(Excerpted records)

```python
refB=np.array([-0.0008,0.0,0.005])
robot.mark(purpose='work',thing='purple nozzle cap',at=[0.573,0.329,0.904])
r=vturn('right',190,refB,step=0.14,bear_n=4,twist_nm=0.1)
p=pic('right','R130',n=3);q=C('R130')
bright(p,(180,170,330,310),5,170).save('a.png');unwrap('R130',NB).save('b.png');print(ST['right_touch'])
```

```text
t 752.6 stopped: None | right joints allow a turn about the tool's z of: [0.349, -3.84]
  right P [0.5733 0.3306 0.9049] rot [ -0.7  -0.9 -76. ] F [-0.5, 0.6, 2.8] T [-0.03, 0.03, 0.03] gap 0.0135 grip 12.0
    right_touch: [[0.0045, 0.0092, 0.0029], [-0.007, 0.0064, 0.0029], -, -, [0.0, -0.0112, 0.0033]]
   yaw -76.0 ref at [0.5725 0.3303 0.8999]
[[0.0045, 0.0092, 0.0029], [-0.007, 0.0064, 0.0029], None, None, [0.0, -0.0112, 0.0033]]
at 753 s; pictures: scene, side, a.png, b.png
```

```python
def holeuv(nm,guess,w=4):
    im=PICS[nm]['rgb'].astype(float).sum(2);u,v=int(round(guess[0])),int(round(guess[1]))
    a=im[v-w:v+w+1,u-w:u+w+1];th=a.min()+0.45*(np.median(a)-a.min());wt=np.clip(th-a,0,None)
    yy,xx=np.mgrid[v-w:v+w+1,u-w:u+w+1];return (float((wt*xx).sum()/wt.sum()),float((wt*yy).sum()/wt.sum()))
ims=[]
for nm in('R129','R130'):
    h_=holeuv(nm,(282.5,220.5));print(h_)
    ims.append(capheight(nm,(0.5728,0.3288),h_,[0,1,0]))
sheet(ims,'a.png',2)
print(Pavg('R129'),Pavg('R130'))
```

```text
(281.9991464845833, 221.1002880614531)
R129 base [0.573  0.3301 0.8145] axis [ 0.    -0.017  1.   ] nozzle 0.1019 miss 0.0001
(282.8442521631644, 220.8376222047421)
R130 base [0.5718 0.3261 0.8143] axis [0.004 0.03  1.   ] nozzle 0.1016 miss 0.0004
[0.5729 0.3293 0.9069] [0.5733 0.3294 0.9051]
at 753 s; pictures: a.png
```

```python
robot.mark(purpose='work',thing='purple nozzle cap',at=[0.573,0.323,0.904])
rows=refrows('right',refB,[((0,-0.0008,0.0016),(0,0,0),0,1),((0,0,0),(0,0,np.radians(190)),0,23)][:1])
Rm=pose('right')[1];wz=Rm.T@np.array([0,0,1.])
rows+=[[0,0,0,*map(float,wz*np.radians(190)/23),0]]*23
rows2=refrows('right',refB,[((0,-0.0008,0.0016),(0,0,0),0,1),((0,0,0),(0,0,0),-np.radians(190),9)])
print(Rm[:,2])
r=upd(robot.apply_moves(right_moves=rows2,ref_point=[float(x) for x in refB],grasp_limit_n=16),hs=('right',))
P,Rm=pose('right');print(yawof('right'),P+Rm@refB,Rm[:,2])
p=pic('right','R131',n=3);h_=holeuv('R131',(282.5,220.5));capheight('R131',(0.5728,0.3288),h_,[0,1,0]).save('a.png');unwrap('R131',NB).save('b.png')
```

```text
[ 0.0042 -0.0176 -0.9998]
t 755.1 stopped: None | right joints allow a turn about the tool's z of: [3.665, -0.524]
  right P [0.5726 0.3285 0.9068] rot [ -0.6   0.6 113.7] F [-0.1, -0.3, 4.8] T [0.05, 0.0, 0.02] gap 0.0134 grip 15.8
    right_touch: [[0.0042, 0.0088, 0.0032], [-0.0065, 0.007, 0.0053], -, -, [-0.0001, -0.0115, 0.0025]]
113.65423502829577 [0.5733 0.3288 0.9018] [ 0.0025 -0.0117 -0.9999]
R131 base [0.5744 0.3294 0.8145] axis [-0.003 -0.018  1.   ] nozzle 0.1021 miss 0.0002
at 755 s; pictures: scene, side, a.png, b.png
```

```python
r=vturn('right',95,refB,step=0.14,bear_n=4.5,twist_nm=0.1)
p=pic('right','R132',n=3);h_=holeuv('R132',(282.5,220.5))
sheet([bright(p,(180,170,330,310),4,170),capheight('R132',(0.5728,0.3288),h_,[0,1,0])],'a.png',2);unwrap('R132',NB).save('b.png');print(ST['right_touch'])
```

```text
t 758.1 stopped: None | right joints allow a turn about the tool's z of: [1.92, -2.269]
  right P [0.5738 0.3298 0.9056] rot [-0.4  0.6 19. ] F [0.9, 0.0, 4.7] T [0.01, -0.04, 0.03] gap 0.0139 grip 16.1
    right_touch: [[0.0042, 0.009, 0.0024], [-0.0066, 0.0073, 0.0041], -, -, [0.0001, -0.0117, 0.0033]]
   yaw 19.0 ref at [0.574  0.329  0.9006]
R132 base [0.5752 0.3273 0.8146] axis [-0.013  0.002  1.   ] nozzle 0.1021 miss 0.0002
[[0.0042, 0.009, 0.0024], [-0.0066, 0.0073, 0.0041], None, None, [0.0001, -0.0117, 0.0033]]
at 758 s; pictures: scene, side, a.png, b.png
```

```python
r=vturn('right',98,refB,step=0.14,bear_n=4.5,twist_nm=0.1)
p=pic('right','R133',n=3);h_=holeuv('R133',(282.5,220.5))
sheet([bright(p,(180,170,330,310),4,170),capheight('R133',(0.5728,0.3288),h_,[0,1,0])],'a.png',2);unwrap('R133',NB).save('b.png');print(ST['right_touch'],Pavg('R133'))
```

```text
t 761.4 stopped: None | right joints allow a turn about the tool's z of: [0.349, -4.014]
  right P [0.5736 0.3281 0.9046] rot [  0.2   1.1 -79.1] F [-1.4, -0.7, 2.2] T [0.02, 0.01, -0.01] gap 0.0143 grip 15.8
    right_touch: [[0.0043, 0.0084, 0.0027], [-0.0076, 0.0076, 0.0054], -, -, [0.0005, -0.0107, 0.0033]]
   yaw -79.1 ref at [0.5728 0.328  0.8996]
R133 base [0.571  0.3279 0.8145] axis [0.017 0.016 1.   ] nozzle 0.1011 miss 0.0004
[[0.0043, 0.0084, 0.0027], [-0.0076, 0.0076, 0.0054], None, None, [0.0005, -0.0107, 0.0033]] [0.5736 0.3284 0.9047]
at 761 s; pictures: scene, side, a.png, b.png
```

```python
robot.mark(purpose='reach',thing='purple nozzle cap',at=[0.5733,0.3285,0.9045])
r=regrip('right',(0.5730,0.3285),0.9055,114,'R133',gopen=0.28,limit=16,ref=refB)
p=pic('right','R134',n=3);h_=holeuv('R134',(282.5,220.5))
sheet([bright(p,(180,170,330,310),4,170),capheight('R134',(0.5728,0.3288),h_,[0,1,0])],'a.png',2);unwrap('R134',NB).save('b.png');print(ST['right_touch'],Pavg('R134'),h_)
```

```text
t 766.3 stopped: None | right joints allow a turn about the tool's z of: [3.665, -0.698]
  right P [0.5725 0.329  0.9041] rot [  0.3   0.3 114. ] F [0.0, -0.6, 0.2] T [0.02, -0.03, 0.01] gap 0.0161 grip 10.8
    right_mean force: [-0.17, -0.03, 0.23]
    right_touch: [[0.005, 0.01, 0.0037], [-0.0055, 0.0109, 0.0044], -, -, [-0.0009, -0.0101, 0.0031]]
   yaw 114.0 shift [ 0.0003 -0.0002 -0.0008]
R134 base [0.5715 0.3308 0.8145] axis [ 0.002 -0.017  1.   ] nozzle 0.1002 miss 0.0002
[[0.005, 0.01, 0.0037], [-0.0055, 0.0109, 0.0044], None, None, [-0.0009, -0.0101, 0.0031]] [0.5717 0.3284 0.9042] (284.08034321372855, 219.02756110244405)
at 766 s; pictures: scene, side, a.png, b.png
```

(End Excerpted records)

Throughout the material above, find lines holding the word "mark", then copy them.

robot.mark(purpose='work',thing='purple nozzle cap',at=[0.573,0.329,0.904])
robot.mark(purpose='work',thing='purple nozzle cap',at=[0.573,0.323,0.904])
robot.mark(purpose='reach',thing='purple nozzle cap',at=[0.5733,0.3285,0.9045])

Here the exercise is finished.